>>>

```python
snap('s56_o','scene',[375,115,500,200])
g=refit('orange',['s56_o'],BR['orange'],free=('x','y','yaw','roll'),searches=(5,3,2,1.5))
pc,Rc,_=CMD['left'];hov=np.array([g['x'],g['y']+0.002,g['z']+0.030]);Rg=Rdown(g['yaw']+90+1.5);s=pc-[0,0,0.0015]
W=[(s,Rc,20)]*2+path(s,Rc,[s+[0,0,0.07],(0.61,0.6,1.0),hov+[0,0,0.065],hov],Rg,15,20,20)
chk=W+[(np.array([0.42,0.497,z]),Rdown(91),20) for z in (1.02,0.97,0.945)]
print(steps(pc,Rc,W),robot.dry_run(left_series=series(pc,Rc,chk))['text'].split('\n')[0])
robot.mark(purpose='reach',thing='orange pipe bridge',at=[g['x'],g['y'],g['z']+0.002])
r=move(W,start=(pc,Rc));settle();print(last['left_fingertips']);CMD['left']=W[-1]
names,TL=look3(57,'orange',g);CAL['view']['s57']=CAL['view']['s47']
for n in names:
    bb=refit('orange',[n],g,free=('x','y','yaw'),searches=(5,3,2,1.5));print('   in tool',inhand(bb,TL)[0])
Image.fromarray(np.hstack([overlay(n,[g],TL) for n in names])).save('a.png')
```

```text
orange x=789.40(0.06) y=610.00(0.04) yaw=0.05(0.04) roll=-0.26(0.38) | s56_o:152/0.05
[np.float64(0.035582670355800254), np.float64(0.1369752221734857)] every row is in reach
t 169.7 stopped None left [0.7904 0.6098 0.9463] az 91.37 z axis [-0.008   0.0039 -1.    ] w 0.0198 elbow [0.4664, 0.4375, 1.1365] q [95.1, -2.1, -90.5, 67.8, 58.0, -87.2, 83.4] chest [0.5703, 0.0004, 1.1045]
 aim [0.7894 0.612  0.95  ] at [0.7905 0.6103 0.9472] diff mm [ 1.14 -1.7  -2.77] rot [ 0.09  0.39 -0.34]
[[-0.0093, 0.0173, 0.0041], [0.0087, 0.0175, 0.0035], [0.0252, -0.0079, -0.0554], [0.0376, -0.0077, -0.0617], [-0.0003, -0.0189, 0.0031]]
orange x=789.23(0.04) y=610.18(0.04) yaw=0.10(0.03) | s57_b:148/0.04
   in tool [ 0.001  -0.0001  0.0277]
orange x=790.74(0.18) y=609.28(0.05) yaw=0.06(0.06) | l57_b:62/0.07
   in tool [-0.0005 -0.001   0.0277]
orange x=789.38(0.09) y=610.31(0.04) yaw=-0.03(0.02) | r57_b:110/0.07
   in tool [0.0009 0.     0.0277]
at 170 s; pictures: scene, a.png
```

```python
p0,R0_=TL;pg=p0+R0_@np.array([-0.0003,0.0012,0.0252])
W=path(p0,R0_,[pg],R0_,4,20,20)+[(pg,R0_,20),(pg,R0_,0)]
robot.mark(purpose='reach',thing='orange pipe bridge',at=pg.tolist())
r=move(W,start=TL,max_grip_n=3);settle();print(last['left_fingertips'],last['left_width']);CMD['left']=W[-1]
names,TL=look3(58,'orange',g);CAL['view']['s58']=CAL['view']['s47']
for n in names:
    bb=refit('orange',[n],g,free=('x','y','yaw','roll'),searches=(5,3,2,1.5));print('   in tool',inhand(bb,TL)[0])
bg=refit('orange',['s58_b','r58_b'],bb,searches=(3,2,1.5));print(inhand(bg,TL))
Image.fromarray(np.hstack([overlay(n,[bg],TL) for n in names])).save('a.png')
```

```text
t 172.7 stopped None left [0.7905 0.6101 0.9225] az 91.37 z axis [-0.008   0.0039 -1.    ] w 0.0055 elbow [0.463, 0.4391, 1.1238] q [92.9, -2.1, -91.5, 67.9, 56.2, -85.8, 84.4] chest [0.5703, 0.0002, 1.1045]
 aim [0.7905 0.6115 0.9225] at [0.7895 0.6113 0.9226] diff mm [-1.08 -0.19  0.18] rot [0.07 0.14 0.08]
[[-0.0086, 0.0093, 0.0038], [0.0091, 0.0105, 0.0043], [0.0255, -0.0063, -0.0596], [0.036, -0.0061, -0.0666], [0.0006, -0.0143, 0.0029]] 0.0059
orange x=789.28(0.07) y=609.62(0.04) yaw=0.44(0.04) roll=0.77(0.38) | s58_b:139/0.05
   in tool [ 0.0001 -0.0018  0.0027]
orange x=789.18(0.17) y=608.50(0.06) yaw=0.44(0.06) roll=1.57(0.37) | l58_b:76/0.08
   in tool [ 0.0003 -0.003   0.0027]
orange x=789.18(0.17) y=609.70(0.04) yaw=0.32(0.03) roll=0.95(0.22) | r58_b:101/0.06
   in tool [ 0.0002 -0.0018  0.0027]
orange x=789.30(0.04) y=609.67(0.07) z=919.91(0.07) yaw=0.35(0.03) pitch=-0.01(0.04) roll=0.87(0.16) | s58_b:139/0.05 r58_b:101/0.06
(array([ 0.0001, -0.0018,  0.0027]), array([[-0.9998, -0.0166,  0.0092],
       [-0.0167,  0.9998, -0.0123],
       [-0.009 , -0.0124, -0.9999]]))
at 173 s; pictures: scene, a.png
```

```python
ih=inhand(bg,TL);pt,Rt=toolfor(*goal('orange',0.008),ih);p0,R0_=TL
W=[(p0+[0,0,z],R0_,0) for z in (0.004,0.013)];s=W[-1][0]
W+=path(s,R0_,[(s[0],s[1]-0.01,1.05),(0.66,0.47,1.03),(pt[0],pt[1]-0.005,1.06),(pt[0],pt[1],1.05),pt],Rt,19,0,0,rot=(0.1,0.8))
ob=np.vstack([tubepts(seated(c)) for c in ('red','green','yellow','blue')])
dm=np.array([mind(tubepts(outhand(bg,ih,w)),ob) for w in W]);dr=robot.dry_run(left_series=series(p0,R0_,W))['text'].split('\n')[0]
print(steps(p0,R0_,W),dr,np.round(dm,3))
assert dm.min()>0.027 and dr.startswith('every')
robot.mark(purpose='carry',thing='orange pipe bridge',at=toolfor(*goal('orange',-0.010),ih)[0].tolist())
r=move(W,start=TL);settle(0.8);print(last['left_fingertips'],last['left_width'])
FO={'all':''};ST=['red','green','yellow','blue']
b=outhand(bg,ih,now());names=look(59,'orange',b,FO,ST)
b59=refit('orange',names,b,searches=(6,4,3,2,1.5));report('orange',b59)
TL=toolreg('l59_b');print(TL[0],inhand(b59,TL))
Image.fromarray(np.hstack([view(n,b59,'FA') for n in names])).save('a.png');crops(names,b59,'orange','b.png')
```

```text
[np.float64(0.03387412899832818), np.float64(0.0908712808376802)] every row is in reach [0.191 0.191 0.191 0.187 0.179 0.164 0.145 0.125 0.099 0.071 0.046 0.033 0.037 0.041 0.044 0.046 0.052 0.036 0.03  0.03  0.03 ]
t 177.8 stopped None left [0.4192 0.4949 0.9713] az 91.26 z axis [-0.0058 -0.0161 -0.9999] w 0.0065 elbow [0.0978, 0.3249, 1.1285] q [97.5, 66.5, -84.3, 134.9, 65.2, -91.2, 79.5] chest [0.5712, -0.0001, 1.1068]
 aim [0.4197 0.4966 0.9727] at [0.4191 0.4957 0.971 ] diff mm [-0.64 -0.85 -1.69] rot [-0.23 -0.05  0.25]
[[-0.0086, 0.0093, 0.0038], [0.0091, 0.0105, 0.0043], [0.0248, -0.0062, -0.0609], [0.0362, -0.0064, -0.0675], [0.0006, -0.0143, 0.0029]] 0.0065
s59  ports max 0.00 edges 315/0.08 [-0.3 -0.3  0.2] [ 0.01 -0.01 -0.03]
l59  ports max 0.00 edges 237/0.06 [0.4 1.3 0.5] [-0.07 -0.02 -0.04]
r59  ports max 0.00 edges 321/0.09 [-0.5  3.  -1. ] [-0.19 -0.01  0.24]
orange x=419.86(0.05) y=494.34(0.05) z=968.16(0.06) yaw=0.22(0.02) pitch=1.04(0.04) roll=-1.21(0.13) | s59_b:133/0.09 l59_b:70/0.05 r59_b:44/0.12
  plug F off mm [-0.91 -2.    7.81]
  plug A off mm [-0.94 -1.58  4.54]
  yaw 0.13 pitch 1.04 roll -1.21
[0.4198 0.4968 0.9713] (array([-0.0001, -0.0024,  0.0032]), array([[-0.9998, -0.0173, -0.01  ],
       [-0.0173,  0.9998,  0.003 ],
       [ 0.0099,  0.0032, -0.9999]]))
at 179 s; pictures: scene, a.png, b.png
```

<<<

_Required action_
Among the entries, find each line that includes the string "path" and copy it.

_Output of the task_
W=[(s,Rc,20)]*2+path(s,Rc,[s+[0,0,0.07],(0.61,0.6,1.0),hov+[0,0,0.065],hov],Rg,15,20,20)
W=path(p0,R0_,[pg],R0_,4,20,20)+[(pg,R0_,20),(pg,R0_,0)]
W+=path(s,R0_,[(s[0],s[1]-0.01,1.05),(0.66,0.47,1.03),(pt[0],pt[1]-0.005,1.06),(pt[0],pt[1],1.05),pt],Rt,19,0,0,rot=(0.1,0.8))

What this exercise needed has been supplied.